Gabon, le concert des casseroles réprimé dans le sang

Lancé au Gabon le mercredi 17 février 2021 et poursuivi le jour suivant, le concert de casseroles a connu une issue sanglante dans la nuit du 18 février 2021 avec la mort sous les balles des forces de sécurité du Gabon d’au moins deux manifestants.

Par Jocksy Ondo-Louemba

Une des victime abattues à Ntoum dans la périphérie de Libreville a été formellement identifiée il s’agit deEmane M’vono Djinky, étudiant à l’Université de Libreville

Le mercredi 17 février 2021, las de subir les nombreuses mesures qui impactent leurs conditions de vie (perte de revenus par la fermeture de commerces et l’interdiction de certaines activités commerciales) les Gabonais ont décidé de protester contre l’ensemble des mesures prises par l’exécutif du Gabon pour lutter contre le coronavirus par un concert des casseroles. Initié sur les réseaux sociaux par des Gabonais installés au Gabon, ce mode de protestation pacifique avait été choisi pour « sauver des vies » tout en visant à interpeller vivement le régime d’Ali Bongo sur l’accélération de la paupérisation de la population.

La première casserolade au Gabon


Le mercredi 17 février 2021 à 20 h 00 donc, les Gabonais contestent les mesures prises par le gouvernement qu’ils qualifient de suicidaires en frappant sur des ustensiles domestiques. Soucieux de s’inscrire dans une technique populaire collective et ancienne de protestation (les premières casserolades ont été pratiquées par les opposants à la monarchie de juillet en France) et de montrer leur détermination, la manifestation à laquelle participe également des vedettes du show-business local est un succès. Mais dans le cœur du pouvoir gabonais, on s’inquiète vivement, car cet élan citoyen hors contexte électoral ne s’est pas vu au Gabon depuis 1990 et cette année-là, il avait manqué de peu d’emporter le régime de Bongo premier du nom. Des ordres sont donnés par le cœur même du pouvoir gabonais qui tonne de « ne pas laisser la chienlit s’installer au Gabon » en affirmant avec véhémence que « l’ordre doit régner quoi qu’il en coûte ».

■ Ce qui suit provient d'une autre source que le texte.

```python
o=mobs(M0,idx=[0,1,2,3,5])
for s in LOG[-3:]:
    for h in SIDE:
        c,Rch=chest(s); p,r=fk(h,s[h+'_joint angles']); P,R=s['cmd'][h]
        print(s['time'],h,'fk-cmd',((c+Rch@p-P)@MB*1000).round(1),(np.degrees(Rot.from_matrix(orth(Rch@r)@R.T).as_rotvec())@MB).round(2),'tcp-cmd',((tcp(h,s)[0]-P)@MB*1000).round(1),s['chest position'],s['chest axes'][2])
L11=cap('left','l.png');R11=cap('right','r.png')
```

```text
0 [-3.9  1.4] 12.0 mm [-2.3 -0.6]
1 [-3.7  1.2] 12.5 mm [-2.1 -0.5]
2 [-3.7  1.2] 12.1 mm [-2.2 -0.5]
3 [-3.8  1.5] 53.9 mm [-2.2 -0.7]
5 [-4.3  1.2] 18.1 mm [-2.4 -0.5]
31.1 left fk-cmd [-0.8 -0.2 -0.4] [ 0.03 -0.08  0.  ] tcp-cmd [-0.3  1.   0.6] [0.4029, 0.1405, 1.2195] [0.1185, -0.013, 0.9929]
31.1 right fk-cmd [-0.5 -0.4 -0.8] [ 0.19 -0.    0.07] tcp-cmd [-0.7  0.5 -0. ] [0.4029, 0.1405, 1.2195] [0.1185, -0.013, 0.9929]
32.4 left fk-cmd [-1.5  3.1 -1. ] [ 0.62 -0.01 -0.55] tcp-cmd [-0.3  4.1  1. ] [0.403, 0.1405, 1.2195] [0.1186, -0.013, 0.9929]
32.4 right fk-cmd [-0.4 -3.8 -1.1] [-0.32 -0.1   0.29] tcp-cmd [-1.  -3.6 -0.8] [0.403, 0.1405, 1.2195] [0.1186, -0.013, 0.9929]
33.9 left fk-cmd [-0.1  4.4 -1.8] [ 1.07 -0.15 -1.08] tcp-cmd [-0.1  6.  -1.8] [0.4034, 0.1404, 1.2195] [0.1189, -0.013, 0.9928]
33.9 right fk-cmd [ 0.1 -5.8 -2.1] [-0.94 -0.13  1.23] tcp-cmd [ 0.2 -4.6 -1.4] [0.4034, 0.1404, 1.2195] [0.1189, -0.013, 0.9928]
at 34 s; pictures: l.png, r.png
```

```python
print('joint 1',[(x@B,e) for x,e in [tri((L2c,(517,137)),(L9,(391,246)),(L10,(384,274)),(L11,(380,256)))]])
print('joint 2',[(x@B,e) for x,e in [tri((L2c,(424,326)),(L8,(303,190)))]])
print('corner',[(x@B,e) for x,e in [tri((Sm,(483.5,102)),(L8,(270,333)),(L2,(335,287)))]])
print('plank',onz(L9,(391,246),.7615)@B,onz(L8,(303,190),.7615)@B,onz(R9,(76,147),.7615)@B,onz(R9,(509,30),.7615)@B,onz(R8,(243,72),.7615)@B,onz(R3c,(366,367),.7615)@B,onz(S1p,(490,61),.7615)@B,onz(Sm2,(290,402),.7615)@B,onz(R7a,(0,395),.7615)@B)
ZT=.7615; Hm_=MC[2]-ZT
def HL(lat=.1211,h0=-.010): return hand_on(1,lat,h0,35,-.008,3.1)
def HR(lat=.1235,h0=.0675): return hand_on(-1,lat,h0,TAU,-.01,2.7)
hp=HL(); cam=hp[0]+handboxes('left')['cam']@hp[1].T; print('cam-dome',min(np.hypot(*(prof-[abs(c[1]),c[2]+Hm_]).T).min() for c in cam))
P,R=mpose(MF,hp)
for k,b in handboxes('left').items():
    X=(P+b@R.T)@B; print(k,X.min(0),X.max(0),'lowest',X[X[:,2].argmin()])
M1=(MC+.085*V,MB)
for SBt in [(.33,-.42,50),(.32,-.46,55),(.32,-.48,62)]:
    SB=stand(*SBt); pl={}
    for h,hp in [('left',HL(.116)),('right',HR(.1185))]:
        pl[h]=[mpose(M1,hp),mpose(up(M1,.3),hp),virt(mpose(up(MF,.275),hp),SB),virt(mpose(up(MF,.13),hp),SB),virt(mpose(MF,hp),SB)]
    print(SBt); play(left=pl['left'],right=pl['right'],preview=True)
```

Charivari contre tirs à balles réelles


Jeudi 18 février 2021, les Gabonais sont plus nombreux à protester contre les mesures gouvernementales en tapant dans les ustensiles de cuisine. Dans les quartiers les plus précaires (Akébés, PK 6…) et les plus touchés par les mesures notamment l’interdiction de commerces informels dont vivent l’écrasante majorité des populations, on manifeste sa colère contre les mesures suicidaires, mais très vite l’appareil répressif se met en place : bombes lacrymogènes, grenades assourdissantes, mais aussi tirs à balles réelles. Gildas Eloko est abattu au PK6 à Libreville tandis qu’à Ntoum dans la lointaine banlieue de la capitale un jeune homme est abattu à bout portant selon les témoins par un élément de la Brigade Anti Criminalité de ladite localité. Plusieurs contestataires sont arrêtés et passés à tabac et au moment où nous publions, un bilan de la nuit violente et sanglante ne peut être dressé.

Vers la fin du concert des casseroles au Gabon


Quoi qu’il en soit, il risque fort de ne pas avoir de troisième journée de contestation par un concert de casseroles au Gabon. Car outre la sanglante répression qui est définitivement sa marque de fabrique, le régime a tenu à rappeler par ses canaux habituels que le nouveau code pénal du Gabon de juillet 2020 ( celui qui prévoit le «Crime de lèse Bongo» notamment) prévoit en ses articles 453 et suivants que les auteurs de nuisances sonores risquent jusqu’à 6 mois de prison et 2 millions de Francs CFA (3 000 euros) d’amende.

Ali Bongo avait promis en août 2012 qu’il ne laisserait pas « la chienlit s’installer au Gabon » et que « Force doit rester à la loi et force restera à la loi »
On peut dire qu’il tient parole.

4 Commentaires

  1. Je suis sans voix!
    Le gouvernement juhstifie la mort de deux de nos valeureux compatriotes par le fait qu’ils auraient violer le couvre-feu
    La violation d’une mesure gouvernementale donne-t-elle droit aux forces de défense et de sécurité de tirer à vue sur des manifestants, qui n’ont comme seule « arme » que leurs ustensiles de cuisine (marmites et louches)?

    Ailleurs, on vous interpelle, on vous dresse un PV, on vous fait payer une amende. Mais au Gabon on ôte la vie. Seigneur

    Dans ce cas, ce *concert de casseroles* doit s’intensifier! Nous devons l’ntensifier.